Contact sports tackle $20B in medical expenses each year: 7 takeaways

Orthopedic Sports Medicine

Contact sports cost high school and college athletes thousands of injuries each year. The New York Times reported making contact sports noncontact would save 49,600 injuries among athletes per year.

Here are seven takeaways:

 

1. Among male high school athletes, transforming contact sports into noncontact would create 601,900 fewer injuries every year.

 

2. In turn, medical cost and time lost savings could be as much as $1.5 million per year for colleges and $19.2 billion per year for high schools.
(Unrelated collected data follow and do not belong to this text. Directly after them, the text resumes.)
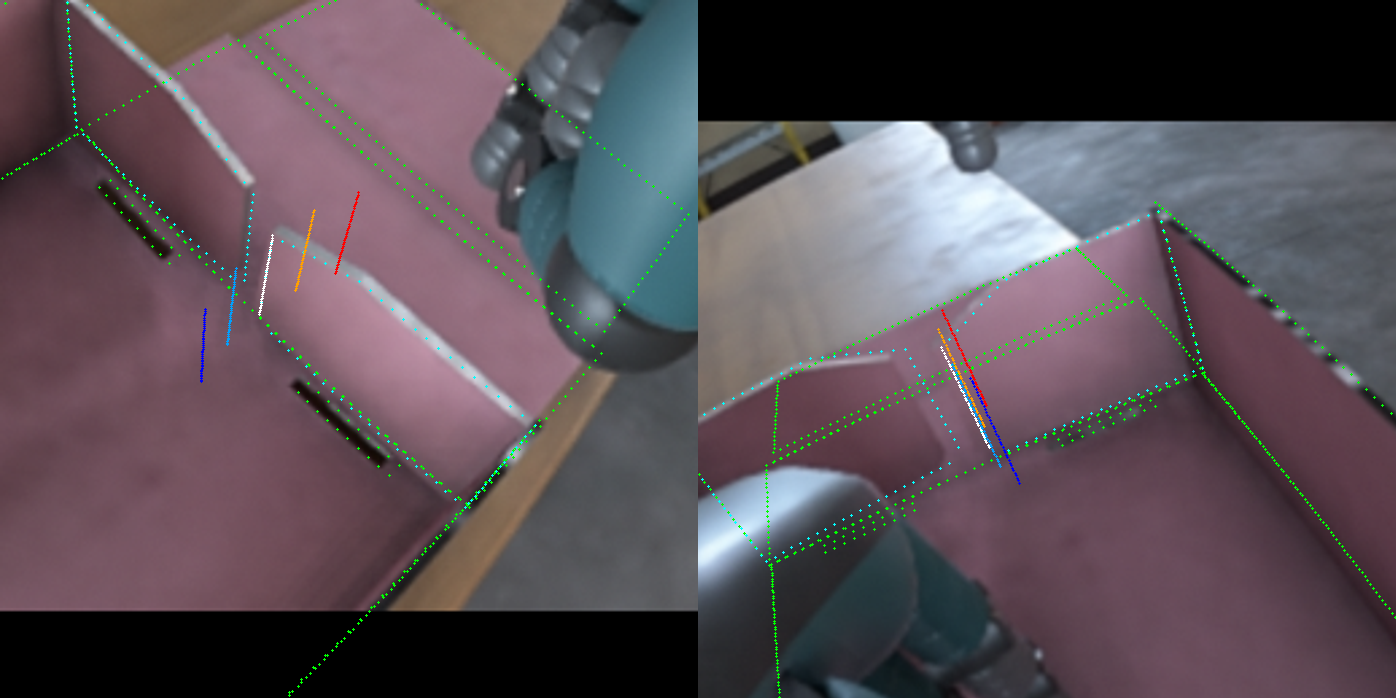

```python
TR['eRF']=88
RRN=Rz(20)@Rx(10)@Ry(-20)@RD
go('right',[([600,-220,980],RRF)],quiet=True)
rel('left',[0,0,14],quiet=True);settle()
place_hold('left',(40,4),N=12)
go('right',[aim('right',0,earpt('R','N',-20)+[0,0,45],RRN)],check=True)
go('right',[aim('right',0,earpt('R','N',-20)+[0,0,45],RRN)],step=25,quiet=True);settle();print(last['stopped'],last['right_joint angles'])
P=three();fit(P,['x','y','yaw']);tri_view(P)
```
However, these costs do not include long term effects, such as concussions or repeated injuries.

 

3. The repercussions of ligament tears, which are common among contact sport athletes, can lead to a greater than 50 percent risk of arthritis 10 years later.

 

4. High school students are reportedly more prone to injuries because they are not as skilled, have less experienced coaches and may not be physically mature.

 

5. Robert Cantu, MD, a founder of the Chronic Traumatic Encephalopathy Center at Boston University found there are approximately 1 million high school football players and 100,000 college football players. And even if injury rates are similar, the total number of injuries in high school athletes is higher leading to

more expensive medical costs.

 

6. While states mandate concussion reporting, states do not providing funding for reporting injuries, and the data that exists is often times hard to collect for studies.

 

7. Various researchers and physicians at Yale University in New Haven, Conn., said they would not allow their children to play contact sports.